Тем временем ронины собрались у могилы князя Асано. Из-за ограды доносился гул роящейся толпы, но во двор храма уже вернулась тишина. То была особая тишина — более глубокая, чем прежде. Из главного корпуса храма не слышно было голосов, вторящих сутры. Монахи тоже, казалось, прониклись суровой торжественностью момента: возвращаясь через двор в свои кельи, они старались ступать осторожно и не стучать деревянными сандалиями.
На влажной земле, только что сбросившей снежный покров, резвились воробьи. Небо сияло прозрачной синевой, будто залитое лазурной краской, и на его фоне громадной плавной дугой маячила кровля главного павильона храма. На коньке двускатной кровли оживленно ворковала пригревшаяся на солнце стайка голубей. Каждый листок в кронах деревьев купался в солнечных лучах, а внизу, под деревьями, на кладбище еще лежал снег.

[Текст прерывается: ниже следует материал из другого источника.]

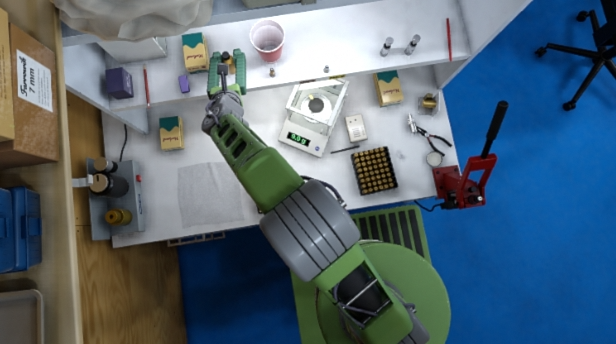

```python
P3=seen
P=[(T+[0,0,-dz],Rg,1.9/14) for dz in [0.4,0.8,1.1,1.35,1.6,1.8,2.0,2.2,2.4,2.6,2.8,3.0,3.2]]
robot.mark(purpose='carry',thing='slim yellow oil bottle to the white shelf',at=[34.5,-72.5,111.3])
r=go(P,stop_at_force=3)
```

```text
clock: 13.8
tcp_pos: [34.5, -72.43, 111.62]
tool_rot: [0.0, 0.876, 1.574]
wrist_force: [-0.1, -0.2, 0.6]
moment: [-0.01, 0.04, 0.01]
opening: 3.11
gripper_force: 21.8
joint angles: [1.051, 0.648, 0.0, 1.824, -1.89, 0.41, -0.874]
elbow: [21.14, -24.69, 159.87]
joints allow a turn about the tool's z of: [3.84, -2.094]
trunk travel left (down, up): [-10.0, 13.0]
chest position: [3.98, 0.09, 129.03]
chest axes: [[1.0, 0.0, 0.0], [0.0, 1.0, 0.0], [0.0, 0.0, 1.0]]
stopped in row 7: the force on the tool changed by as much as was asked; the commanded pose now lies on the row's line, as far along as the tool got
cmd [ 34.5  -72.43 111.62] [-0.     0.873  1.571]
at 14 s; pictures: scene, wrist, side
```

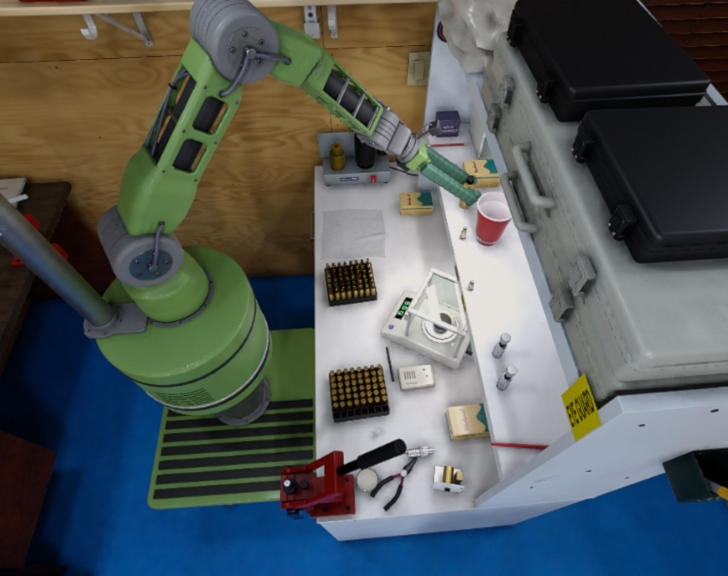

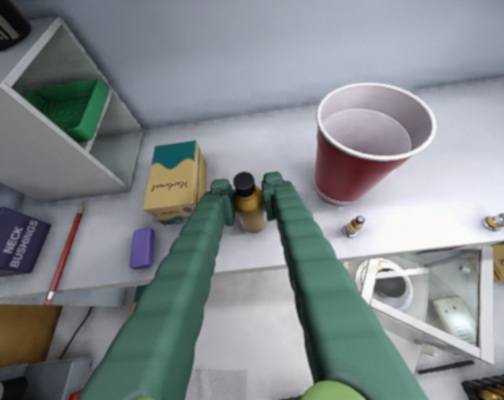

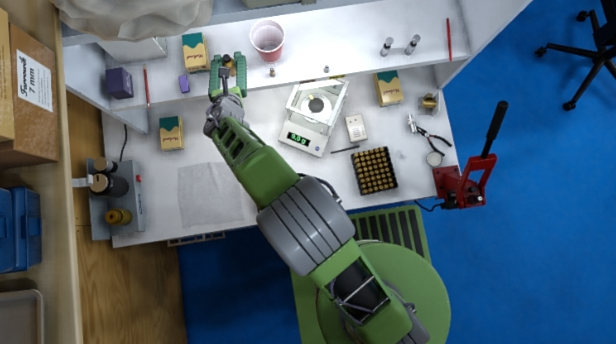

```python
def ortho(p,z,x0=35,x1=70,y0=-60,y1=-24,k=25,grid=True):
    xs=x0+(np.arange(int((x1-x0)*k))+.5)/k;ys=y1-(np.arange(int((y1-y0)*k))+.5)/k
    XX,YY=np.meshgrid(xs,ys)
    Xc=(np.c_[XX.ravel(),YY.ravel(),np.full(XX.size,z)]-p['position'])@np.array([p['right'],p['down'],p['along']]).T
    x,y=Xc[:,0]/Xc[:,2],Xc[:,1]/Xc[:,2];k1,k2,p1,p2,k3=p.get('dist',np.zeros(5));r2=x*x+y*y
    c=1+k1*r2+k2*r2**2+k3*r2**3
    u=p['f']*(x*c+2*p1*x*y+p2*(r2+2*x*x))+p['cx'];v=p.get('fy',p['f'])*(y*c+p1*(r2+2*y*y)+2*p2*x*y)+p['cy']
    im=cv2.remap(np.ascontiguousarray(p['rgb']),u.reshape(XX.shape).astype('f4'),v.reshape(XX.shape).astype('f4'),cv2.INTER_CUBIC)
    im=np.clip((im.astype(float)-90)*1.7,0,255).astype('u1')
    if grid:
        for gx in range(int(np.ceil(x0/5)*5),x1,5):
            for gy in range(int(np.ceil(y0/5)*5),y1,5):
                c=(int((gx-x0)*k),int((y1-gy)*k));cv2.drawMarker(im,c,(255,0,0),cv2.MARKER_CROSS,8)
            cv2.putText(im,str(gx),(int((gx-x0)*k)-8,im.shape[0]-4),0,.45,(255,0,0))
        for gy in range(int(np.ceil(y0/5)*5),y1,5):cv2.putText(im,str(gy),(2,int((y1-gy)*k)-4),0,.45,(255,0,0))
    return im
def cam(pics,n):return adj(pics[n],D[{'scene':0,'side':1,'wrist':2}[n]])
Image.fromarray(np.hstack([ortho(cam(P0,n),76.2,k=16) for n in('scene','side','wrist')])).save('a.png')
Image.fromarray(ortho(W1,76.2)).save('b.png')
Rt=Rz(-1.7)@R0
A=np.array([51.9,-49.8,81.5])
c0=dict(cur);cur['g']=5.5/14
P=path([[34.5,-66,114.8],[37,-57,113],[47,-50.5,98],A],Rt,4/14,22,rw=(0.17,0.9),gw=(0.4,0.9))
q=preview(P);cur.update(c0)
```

Недоставало только троих: Тюдзаэмона Ёсиды и Сукээмона Томиномори, которые давеча отправились с объяснительной запиской к омэцукэ Сэнгоку, да сбежавшего после штурма Китиэмона Тэрасаки. Остальные сорок четыре ронина были на месте. Опустив головы, в суровом и торжественном безмолвии, склонив головы, стояли они на кладбище. Перед ними была гробница их господина. Как, бывало, когда-то рассаживались они в главном зале замка Ако, так сейчас под лазурным небосводом самураи опустились на колени и расселись по чину, ожидая указаний своего предводителя. Наконец-то они здесь! За последние два года, полные невзгод и испытаний, каждый час был наполнен трепетным ожиданием этого мига — и теперь, когда желанный миг настал, они не могли не испытывать всепоглощающего радостного трепета.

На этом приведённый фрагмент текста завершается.